Inglaterra, 1750. Estima-se que quase 20% das casas tinham nove janelas. Menos de 10% das casas possuíam sete janelas ou menos.

Quinze anos depois, em 1765, 27% das casas teriam apenas sete janelas.

Esse curioso sumiço de janelas é bem conhecido e os números estão no trabalho de Wallace Oates e Robert Schwab. Nos livros de microeconomia, é um exemplo concreto do efeito de impostos nas decisões das pessoas.

Antes de 1761, casas com até nove janelas eram isentas de impostos; a partir de então, as que tinham oito ou mais janelas passaram a ser tributadas.

Então, para não pagar o imposto, os proprietários fechavam com tijolos a janela do quarto de dormir para ficar dentro do limite de isenção. Essa foi uma das formas utilizadas para reduzir o número de janelas das casas inglesas no século 18.

Fachadas de casas no interior da Inglaterra
Fachadas de casas no interior da Inglaterra - Gonzalo Facello na Unsplash

No Brasil de hoje, janelas não são tributadas, mas regras de eligibilidade a regimes especiais de tributação distorcem as decisões das pessoas.

Empresas que se enquadram na categoria de microempreendedor individual pagam bem menos imposto. Há, porém, um teto para a receita da empresa. Muitas ficam justamente nesse limite. Usando dados de pequenas empresas em Sergipe, Enlinson Mattos e Marcos Nascimento mostram que há três vezes mais empresas logo abaixo do limite do que você encontraria se não houvesse essa mudança na tributação.

Esses exemplos simples ilustram as distorções causadas pelas regras de tributação.

Para cobrir suas despesas, o governo precisa tributar. Uma discussão é sobre quanto o Estado deve gastar e, consequentemente, arrecadar. Outra é sobre como deve ser a tributação.

A discussão, em geral, gira em torno dos efeitos distributivos das mudanças nas regras de tributação. De fato, subsídios, regimes especiais de tributação e mudanças em alíquotas de impostos afetam nossos bolsos diretamente.

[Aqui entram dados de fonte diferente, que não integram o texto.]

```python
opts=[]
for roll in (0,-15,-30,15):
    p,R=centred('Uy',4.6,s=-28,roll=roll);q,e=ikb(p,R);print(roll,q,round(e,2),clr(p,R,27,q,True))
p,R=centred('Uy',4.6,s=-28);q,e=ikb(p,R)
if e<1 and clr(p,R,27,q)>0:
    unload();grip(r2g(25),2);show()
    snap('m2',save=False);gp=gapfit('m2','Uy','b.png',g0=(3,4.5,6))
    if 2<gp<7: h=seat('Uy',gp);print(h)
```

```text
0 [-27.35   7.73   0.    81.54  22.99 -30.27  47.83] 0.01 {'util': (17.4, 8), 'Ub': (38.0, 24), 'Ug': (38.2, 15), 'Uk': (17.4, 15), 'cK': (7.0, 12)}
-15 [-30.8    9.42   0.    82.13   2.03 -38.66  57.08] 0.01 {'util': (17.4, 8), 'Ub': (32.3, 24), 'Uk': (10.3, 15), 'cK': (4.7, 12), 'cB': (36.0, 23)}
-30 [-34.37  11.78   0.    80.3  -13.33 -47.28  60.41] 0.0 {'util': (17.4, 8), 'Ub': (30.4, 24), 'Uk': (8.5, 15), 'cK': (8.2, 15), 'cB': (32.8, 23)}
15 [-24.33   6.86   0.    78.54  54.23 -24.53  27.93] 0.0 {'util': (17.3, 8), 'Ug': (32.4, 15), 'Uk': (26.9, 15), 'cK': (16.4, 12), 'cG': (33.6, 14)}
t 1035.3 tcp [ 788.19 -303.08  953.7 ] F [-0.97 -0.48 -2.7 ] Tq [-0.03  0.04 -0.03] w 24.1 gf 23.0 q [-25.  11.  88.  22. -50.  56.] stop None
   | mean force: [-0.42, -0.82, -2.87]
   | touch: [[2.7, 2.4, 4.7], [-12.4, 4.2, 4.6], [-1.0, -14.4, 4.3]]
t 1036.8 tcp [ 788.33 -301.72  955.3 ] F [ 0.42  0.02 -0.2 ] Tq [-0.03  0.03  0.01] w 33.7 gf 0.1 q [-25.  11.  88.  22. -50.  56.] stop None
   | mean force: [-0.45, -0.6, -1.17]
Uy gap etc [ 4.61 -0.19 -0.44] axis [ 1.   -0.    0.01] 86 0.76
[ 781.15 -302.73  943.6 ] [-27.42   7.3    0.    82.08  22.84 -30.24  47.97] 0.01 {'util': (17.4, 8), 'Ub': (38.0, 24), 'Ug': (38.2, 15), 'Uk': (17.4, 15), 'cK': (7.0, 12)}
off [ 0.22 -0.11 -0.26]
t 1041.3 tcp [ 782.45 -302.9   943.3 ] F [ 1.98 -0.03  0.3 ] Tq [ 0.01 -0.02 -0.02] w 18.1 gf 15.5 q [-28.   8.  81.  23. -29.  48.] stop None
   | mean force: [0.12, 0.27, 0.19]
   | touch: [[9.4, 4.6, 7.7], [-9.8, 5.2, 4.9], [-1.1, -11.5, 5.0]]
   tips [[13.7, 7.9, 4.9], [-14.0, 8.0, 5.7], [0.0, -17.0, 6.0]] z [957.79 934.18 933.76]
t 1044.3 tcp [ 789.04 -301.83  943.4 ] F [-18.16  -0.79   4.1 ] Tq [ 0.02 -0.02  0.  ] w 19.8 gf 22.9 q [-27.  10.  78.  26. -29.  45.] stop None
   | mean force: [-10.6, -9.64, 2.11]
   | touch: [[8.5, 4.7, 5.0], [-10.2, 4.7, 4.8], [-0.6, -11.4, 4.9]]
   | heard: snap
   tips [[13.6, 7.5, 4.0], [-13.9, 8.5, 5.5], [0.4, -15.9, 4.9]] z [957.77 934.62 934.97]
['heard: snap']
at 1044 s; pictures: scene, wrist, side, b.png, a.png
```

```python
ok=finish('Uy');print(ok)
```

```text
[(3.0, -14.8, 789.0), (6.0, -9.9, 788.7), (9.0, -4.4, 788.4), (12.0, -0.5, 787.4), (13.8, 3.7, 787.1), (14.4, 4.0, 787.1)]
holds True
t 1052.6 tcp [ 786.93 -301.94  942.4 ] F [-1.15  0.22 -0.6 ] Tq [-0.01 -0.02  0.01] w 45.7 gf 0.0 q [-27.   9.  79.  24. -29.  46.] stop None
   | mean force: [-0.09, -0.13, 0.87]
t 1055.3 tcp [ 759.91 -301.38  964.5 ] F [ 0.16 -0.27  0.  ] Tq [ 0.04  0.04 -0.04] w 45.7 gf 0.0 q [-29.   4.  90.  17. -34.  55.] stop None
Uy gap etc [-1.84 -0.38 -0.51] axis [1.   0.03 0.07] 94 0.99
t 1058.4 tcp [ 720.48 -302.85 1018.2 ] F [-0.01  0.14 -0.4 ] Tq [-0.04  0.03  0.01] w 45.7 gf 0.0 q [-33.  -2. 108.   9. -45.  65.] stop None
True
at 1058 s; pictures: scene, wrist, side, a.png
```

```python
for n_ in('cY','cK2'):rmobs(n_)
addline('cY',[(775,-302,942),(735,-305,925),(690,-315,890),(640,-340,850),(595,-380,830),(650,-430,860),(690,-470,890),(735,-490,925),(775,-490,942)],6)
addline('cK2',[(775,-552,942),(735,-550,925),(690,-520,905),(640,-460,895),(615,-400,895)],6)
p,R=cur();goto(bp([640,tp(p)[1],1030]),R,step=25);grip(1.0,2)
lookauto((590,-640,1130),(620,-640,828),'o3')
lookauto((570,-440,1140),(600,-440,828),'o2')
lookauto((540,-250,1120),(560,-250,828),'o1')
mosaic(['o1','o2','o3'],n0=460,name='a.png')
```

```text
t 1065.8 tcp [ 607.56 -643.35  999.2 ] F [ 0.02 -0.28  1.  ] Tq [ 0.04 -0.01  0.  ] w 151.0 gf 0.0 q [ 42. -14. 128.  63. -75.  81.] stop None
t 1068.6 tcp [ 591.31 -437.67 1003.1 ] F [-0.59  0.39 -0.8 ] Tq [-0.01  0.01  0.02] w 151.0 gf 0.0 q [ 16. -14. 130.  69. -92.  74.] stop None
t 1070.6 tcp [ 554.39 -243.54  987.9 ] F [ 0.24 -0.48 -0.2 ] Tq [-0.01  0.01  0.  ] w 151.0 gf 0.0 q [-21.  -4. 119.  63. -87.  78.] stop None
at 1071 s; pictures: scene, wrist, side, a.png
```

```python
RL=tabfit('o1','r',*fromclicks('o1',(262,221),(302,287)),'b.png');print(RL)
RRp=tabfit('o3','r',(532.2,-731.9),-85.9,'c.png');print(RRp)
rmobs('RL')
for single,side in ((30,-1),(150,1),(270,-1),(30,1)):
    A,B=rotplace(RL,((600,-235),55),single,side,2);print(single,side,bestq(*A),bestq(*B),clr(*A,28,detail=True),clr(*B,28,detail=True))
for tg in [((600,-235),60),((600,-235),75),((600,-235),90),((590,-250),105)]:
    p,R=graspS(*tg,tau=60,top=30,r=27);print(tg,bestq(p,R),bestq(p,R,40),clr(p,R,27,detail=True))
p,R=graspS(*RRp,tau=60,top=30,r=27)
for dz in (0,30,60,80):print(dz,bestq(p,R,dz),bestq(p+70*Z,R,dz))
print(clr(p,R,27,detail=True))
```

Só que as regras de impostos não determinam apenas quem paga a conta.

Impostos e regimes especiais de tributação fazem com que janelas deixem de existir, empresas produzam menos, motocicletas sejam montadas em Manaus e transportadas até São Paulo.

Fábrica da Honda em Manaus - Honda/Divulgação

Impostos fazem com que perfumes e livros com custos semelhantes sejam vendidos ao consumidor a preços muito diferentes por causa do alto IPI sobre cosméticos. Como preços afetam nossas decisões de compra, impostos modificam o que consumimos e produzimos.

Por causa das regras de tributação, pessoas criam empresas para substituir a carteira de trabalho por notas fiscais. Funcionários recebem vale-refeição. Assim, muitas pessoas trabalham em empresas que emitem vouchers ou fazem contabilidade de firmas que não precisariam existir.

Essas pessoas poderiam estar empregadas na produção de outras coisas. Se assim fosse, teríamos mais para consumir e investir. O PIB seria maior.

Impostos determinam se vale a pena comprar carros híbridos e painéis solares. Assim, mesmo sem mexer nas nossas janelas, as regras tributárias afetam a qualidade do ar que respiramos.

Por causa disso tudo, questões tributárias têm dominado o noticiário econômico desde o início do ano. Os aspectos distributivos são importantes. Queremos regras justas. Mas precisamos lembrar que os impostos afetam como, o que e quanto produzimos —e às vezes nos levam a gastar para fechar nossas janelas.